PBAC decision on Olaparib (Lynparza)
Community Affairs Committee’s Inquiry into the availability of new, innovative and specialist cancer drugs in Australia
In February 2015, Ovarian Cancer Australia lodged a submission into the availability of new, innovative and specialist cancer drugs in Australia. Our Director of Research and Advocacy, Dr Katherine Nielsen, was witness at the senate hearing in April and upon request by the committee, made further written recommendations in May 2015. Our submission was based on consultations with women diagnosed with ovarian cancer and their carers, consultations with other cancer support organisations and internal expertise in the field of pharmaceutical development and reimbursement. OCA made recommendations for improving transparency on the Pharmaceutical Benefits Advisory Committee decision making and streamlining processes.
Therapeutic Goods Administration Discussion paper on the Orphan drugs program released for public comment
Ovarian Cancer Australia participated in a consumer-led panel by the Therapeutic Goods Administration in February 2015. Ovarian Cancer Australia’s response to the TGA’s discussion paper included recommendations for improving the Orphan drugs program and was lodged in June 2015.
The Standing Committee on Health: Inquiry into Chronic Disease Prevention and Management in Primary Health Care
Ovarian Cancer Australia is a formal member of the Lymphoedema Action Alliance (LAA) which made a strong submission to the Standing Committee in August 2015.
Medical Services Advisory Committee’s Protocol Advisory Sub-Committee (PASC): Application 1380
PASC is looking into germline BRCA mutation testing to determine eligibility for Olaparib maintenance therapy in patients with platinum-sensitive relapsed ovarian cancer, including fallopian tube or primary peritoneal cancer, with high grade serous features or a high grade serous component.
Ovarian Cancer Australia provided a written response and supporting documentation for the BRCA testing protocol in November 2014. Our submission was informed by a previously conducted qualitative consumer survey and through conducting a focus group involving women with high-grade serous cancer.

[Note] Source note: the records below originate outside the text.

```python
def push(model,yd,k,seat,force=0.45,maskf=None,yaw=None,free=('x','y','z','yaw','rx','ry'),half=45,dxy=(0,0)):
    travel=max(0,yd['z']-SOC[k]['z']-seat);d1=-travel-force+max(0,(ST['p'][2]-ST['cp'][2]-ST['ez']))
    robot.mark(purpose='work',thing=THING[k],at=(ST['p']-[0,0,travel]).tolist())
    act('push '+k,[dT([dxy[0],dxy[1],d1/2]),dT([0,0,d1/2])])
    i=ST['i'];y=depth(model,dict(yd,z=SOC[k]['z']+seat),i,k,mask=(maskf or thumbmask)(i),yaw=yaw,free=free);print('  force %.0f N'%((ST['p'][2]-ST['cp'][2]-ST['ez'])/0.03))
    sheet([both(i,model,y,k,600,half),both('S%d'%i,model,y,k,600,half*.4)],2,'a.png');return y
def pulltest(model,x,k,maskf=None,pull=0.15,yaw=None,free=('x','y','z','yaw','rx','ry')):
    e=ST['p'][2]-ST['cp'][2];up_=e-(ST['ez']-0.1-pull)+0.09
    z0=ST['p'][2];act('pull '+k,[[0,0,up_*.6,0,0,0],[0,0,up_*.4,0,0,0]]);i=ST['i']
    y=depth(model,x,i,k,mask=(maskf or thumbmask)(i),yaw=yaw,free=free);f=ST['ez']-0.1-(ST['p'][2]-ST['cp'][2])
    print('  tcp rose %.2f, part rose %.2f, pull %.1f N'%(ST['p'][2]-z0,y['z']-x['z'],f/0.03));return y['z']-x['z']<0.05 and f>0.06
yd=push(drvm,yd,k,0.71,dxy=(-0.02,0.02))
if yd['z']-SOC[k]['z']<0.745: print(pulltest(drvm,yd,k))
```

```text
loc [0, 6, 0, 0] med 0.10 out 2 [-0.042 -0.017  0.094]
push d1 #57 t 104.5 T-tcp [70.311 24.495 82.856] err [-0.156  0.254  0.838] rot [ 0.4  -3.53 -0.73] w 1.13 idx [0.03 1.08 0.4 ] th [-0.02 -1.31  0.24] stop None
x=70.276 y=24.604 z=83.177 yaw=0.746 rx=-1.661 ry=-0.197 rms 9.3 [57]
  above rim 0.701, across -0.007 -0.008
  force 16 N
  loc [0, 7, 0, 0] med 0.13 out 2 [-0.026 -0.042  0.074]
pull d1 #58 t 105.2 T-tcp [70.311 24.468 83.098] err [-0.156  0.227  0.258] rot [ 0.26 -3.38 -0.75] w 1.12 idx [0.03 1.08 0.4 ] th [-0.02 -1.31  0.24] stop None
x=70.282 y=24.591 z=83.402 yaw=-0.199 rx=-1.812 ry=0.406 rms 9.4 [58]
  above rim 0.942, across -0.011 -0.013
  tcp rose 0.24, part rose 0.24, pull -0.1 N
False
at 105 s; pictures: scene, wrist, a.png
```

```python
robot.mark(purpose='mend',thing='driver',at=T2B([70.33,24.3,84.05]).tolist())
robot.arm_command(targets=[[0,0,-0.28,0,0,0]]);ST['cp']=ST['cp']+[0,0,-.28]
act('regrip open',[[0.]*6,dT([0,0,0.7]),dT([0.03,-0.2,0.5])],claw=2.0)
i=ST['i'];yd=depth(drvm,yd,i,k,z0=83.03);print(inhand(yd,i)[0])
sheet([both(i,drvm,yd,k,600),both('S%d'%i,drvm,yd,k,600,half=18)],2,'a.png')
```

Pharmaceutical Benefits Advisory Committee public submission regarding the use of bevacizumab in advanced epithelial ovarian, fallopian tube or primary peritoneal cancer
Ovarian Cancer Australia made a written submission in November 2013. Our submission was informed through a qualitative study whereby in depth interviews with women with advanced ovarian cancer who were disease-free after their initial treatment and women who had experienced one or more recurrences. The interview process was designed to explore the value that women place on the end points that are commonly reported as the basis for decisions about the efficacy of therapeutic agents – progression-free survival and overall survival.